If you run a car, get it serviced regularly. Check the oil level, and the tyres regularly - tyres at the correct inflation last longer and cost you less to drive on. Wash it by hand occasionally - that way you will spot any oddments of damage before they turn into a rusty problem. In fact wash it - full stop. A clean car is again more fuel efficient (yes, really!) and if you've paid good money for it then you should want it to look nice anyway! Buy good quality shoes and boots if you're going to do any amount of walking in them, and then treat them well with polish or dubbin, and get them re-heeled and soled when they require it. A decent winter coat will last you several years, the same applies to a waterproof jacket - better to spend twice as much for something that will last you four times as long. Remember to have clothes that need dry cleaning done regularly, and as for those waterproofs, wash them in a specialist cleaner not your standard washing powder, and re-proof regularly. When buying appliances research properly and buy the best you can within your budget. We've learned to our cost that buying cheaper brands of Washer/Dryer for example, backfires as they don't last the pace.
Live a little!
Sure we could never go out, never have a takeaway, never switch our heating on, never go on holiday, never buy anything above the bare essentials. By never spending on anything not vital to live, we could obviously have paid a lot more off the mortgage by now. We could, but then again we could get run over by a bus tomorrow, and nobody ever, in their dying breath, said "Damn! I wish I'd skipped that portion of chips eaten at the seaside in order to pay a bit more off the mortgage!" did they now? ;-) We each have our own personal money every month which pays for our personal day to day expenses and individual fun. We have takeaways occasionally. We see something that looks yummy in the supermarket and think "Sod it!" and put it into the basket. We buy free range eggs, and "happy" meat, and shop at farmers markets when we can. we have weekends away (often using the tent to save money on hotels) and days out. We have a specific budget each month to set aside for "fun stuff". As a result in all the time we've been OP'ing the mortgage we've never really reached the point where we've started feeling hard done by, or like we want to pack it all in.

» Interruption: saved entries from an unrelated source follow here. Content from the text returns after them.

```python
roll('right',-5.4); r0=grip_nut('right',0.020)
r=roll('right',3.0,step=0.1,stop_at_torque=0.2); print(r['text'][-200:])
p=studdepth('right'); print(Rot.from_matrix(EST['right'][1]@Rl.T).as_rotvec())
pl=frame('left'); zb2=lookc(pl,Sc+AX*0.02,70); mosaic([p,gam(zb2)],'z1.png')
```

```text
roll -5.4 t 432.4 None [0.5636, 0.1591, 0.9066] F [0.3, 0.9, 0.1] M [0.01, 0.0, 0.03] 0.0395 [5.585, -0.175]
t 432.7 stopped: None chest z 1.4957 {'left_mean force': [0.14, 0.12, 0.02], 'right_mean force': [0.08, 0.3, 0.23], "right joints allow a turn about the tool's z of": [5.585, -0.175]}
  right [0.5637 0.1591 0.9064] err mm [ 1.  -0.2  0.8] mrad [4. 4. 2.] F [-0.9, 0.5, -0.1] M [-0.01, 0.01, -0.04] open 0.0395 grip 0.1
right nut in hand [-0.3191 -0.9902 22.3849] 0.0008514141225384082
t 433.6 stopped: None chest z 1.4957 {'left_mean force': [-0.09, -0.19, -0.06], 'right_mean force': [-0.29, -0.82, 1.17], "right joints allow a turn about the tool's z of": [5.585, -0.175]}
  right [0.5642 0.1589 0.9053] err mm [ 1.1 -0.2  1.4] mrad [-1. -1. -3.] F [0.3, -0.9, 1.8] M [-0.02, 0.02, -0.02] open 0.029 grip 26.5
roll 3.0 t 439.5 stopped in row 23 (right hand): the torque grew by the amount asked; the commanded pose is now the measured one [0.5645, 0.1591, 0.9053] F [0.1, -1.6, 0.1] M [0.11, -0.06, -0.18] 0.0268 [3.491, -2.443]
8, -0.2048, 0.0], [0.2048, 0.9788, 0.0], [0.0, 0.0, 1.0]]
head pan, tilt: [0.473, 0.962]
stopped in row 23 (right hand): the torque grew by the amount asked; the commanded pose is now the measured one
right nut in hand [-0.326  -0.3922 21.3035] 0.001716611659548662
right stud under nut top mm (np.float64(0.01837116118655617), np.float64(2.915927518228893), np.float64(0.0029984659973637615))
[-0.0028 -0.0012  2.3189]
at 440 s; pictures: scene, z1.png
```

Don't just throw things away! That item you're fed up with, or have no further use for, might be a lifesaver to someone else if they find it in the charity shop. Clothes too - pop through a wash with other items and dispatch them off to the charity shop if you no longer want, need or fit them. Try to avoid food waste too - think about portion control or come up with a plan for using leftovers. Too much pasta or rice can be combined with veggies and a light dressing to make a salad to go with the next nights meal, or to pack up for a packed lunch, and leftover bread can always be transformed into croutons, or breadcrumbs, both of which freeze brilliantly. If as you're serving out a pasta sauce, for example, it looks like you'll have more than you need, try separating out a portion which will can be frozen, rather than just ladling it all onto the plates. Buying fresh food that has been prepared for you is an expensive use of your food budget - think in particular things like onions and lettuce! Keep an eye on the fridge, larder and cupboards to make sure that things get used while they're still fresh, and have a list on the fridge that you can add items to when you know you're running low before transferring them to your shopping list - this helps stop you buying double! If you use a lot of bread then get yourself a breadmaker - our £45-ish model paid for itself inside a year - but don't take your eye off the ball as to when it's cheaper to buy rather than make - I'm talking yellow stickers! Think before you spend - and remember the cashback sites! Never shop when you're hungry or browse eBay or Amazon when you're bored!
How about you - what helps you organise your life and your finances?